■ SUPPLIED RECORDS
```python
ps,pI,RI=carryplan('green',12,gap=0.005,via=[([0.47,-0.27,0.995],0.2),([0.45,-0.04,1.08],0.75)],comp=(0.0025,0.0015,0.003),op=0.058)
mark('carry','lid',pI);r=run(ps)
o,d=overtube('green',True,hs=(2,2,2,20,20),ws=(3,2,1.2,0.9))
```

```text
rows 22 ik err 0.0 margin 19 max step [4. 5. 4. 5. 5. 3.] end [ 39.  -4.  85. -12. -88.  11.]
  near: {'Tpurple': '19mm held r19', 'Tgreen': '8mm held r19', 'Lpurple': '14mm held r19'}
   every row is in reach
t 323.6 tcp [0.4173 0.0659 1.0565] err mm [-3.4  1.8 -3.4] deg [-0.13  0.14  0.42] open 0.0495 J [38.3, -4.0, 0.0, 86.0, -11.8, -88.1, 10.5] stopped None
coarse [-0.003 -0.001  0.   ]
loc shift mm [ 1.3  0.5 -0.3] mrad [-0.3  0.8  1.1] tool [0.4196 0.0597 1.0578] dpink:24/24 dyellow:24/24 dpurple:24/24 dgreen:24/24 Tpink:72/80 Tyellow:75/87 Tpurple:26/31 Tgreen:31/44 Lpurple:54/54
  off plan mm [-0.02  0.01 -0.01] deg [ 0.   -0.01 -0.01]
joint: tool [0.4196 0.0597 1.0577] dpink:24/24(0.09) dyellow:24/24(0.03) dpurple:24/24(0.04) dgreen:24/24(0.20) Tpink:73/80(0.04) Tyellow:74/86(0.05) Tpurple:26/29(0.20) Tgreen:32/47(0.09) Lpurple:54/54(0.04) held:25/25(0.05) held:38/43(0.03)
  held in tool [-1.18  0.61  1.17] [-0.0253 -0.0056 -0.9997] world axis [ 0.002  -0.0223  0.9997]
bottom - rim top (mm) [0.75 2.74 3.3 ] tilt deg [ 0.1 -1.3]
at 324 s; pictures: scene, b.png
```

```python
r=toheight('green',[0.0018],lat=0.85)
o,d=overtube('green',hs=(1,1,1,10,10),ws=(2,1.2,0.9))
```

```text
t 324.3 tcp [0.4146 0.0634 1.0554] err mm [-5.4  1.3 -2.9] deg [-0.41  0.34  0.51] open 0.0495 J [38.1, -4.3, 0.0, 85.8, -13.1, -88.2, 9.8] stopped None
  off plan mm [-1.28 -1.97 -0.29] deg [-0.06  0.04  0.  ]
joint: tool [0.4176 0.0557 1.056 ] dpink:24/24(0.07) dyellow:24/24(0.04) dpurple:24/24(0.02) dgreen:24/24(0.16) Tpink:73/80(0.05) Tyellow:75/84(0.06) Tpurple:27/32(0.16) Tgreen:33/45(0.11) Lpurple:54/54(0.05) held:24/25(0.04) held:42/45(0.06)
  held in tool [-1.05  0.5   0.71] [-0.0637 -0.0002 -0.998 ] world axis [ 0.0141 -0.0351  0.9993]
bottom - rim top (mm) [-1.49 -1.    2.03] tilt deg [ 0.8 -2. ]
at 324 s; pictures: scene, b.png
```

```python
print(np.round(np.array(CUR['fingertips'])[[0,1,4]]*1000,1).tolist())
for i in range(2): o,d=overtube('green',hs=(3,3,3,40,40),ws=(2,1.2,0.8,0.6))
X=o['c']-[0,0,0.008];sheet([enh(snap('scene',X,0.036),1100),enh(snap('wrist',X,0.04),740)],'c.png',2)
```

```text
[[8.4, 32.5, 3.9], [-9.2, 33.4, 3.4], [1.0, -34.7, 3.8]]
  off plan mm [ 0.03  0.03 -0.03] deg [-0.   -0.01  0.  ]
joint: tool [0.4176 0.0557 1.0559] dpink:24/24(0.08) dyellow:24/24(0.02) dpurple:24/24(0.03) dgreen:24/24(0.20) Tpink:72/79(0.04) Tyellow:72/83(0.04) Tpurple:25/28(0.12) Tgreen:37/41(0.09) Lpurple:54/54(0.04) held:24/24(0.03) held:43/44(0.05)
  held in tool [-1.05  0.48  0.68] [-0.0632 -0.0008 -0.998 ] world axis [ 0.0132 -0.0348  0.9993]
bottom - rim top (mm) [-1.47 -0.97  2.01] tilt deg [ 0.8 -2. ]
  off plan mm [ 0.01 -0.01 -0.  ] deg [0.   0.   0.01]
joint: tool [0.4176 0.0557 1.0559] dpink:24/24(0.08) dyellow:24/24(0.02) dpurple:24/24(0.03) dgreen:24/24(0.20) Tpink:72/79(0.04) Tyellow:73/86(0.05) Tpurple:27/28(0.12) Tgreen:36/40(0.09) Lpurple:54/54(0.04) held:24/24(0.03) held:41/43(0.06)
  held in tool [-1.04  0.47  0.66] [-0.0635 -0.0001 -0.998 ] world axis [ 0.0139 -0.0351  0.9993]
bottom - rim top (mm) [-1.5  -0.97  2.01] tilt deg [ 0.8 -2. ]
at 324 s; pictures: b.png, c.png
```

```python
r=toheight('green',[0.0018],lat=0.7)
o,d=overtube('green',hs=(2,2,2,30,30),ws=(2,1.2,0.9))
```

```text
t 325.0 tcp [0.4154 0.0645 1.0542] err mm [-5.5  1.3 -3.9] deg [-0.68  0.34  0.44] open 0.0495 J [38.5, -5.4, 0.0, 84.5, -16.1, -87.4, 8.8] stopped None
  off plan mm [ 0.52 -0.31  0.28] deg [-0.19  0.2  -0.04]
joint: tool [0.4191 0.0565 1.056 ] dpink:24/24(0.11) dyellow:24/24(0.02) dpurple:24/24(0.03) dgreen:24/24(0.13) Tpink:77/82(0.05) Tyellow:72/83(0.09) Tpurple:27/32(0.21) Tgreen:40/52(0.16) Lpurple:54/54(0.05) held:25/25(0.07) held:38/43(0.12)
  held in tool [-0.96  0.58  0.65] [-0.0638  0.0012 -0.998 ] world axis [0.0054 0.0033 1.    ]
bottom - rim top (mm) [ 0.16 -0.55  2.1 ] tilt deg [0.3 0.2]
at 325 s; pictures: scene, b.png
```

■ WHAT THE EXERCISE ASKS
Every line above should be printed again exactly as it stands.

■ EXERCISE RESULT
```python
ps,pI,RI=carryplan('green',12,gap=0.005,via=[([0.47,-0.27,0.995],0.2),([0.45,-0.04,1.08],0.75)],comp=(0.0025,0.0015,0.003),op=0.058)
mark('carry','lid',pI);r=run(ps)
o,d=overtube('green',True,hs=(2,2,2,20,20),ws=(3,2,1.2,0.9))
```

```text
rows 22 ik err 0.0 margin 19 max step [4. 5. 4. 5. 5. 3.] end [ 39.  -4.  85. -12. -88.  11.]
  near: {'Tpurple': '19mm held r19', 'Tgreen': '8mm held r19', 'Lpurple': '14mm held r19'}
   every row is in reach
t 323.6 tcp [0.4173 0.0659 1.0565] err mm [-3.4  1.8 -3.4] deg [-0.13  0.14  0.42] open 0.0495 J [38.3, -4.0, 0.0, 86.0, -11.8, -88.1, 10.5] stopped None
coarse [-0.003 -0.001  0.   ]
loc shift mm [ 1.3  0.5 -0.3] mrad [-0.3  0.8  1.1] tool [0.4196 0.0597 1.0578] dpink:24/24 dyellow:24/24 dpurple:24/24 dgreen:24/24 Tpink:72/80 Tyellow:75/87 Tpurple:26/31 Tgreen:31/44 Lpurple:54/54
  off plan mm [-0.02  0.01 -0.01] deg [ 0.   -0.01 -0.01]
joint: tool [0.4196 0.0597 1.0577] dpink:24/24(0.09) dyellow:24/24(0.03) dpurple:24/24(0.04) dgreen:24/24(0.20) Tpink:73/80(0.04) Tyellow:74/86(0.05) Tpurple:26/29(0.20) Tgreen:32/47(0.09) Lpurple:54/54(0.04) held:25/25(0.05) held:38/43(0.03)
  held in tool [-1.18  0.61  1.17] [-0.0253 -0.0056 -0.9997] world axis [ 0.002  -0.0223  0.9997]
bottom - rim top (mm) [0.75 2.74 3.3 ] tilt deg [ 0.1 -1.3]
at 324 s; pictures: scene, b.png
```

```python
r=toheight('green',[0.0018],lat=0.85)
o,d=overtube('green',hs=(1,1,1,10,10),ws=(2,1.2,0.9))
```

```text
t 324.3 tcp [0.4146 0.0634 1.0554] err mm [-5.4  1.3 -2.9] deg [-0.41  0.34  0.51] open 0.0495 J [38.1, -4.3, 0.0, 85.8, -13.1, -88.2, 9.8] stopped None
  off plan mm [-1.28 -1.97 -0.29] deg [-0.06  0.04  0.  ]
joint: tool [0.4176 0.0557 1.056 ] dpink:24/24(0.07) dyellow:24/24(0.04) dpurple:24/24(0.02) dgreen:24/24(0.16) Tpink:73/80(0.05) Tyellow:75/84(0.06) Tpurple:27/32(0.16) Tgreen:33/45(0.11) Lpurple:54/54(0.05) held:24/25(0.04) held:42/45(0.06)
  held in tool [-1.05  0.5   0.71] [-0.0637 -0.0002 -0.998 ] world axis [ 0.0141 -0.0351  0.9993]
bottom - rim top (mm) [-1.49 -1.    2.03] tilt deg [ 0.8 -2. ]
at 324 s; pictures: scene, b.png
```

```python
print(np.round(np.array(CUR['fingertips'])[[0,1,4]]*1000,1).tolist())
for i in range(2): o,d=overtube('green',hs=(3,3,3,40,40),ws=(2,1.2,0.8,0.6))
X=o['c']-[0,0,0.008];sheet([enh(snap('scene',X,0.036),1100),enh(snap('wrist',X,0.04),740)],'c.png',2)
```

```text
[[8.4, 32.5, 3.9], [-9.2, 33.4, 3.4], [1.0, -34.7, 3.8]]
  off plan mm [ 0.03  0.03 -0.03] deg [-0.   -0.01  0.  ]
joint: tool [0.4176 0.0557 1.0559] dpink:24/24(0.08) dyellow:24/24(0.02) dpurple:24/24(0.03) dgreen:24/24(0.20) Tpink:72/79(0.04) Tyellow:72/83(0.04) Tpurple:25/28(0.12) Tgreen:37/41(0.09) Lpurple:54/54(0.04) held:24/24(0.03) held:43/44(0.05)
  held in tool [-1.05  0.48  0.68] [-0.0632 -0.0008 -0.998 ] world axis [ 0.0132 -0.0348  0.9993]
bottom - rim top (mm) [-1.47 -0.97  2.01] tilt deg [ 0.8 -2. ]
  off plan mm [ 0.01 -0.01 -0.  ] deg [0.   0.   0.01]
joint: tool [0.4176 0.0557 1.0559] dpink:24/24(0.08) dyellow:24/24(0.02) dpurple:24/24(0.03) dgreen:24/24(0.20) Tpink:72/79(0.04) Tyellow:73/86(0.05) Tpurple:27/28(0.12) Tgreen:36/40(0.09) Lpurple:54/54(0.04) held:24/24(0.03) held:41/43(0.06)
  held in tool [-1.04  0.47  0.66] [-0.0635 -0.0001 -0.998 ] world axis [ 0.0139 -0.0351  0.9993]
bottom - rim top (mm) [-1.5  -0.97  2.01] tilt deg [ 0.8 -2. ]
at 324 s; pictures: b.png, c.png
```

```python
r=toheight('green',[0.0018],lat=0.7)
o,d=overtube('green',hs=(2,2,2,30,30),ws=(2,1.2,0.9))
```

```text
t 325.0 tcp [0.4154 0.0645 1.0542] err mm [-5.5  1.3 -3.9] deg [-0.68  0.34  0.44] open 0.0495 J [38.5, -5.4, 0.0, 84.5, -16.1, -87.4, 8.8] stopped None
  off plan mm [ 0.52 -0.31  0.28] deg [-0.19  0.2  -0.04]
joint: tool [0.4191 0.0565 1.056 ] dpink:24/24(0.11) dyellow:24/24(0.02) dpurple:24/24(0.03) dgreen:24/24(0.13) Tpink:77/82(0.05) Tyellow:72/83(0.09) Tpurple:27/32(0.21) Tgreen:40/52(0.16) Lpurple:54/54(0.05) held:25/25(0.07) held:38/43(0.12)
  held in tool [-0.96  0.58  0.65] [-0.0638  0.0012 -0.998 ] world axis [0.0054 0.0033 1.    ]
bottom - rim top (mm) [ 0.16 -0.55  2.1 ] tilt deg [0.3 0.2]
at 325 s; pictures: scene, b.png
```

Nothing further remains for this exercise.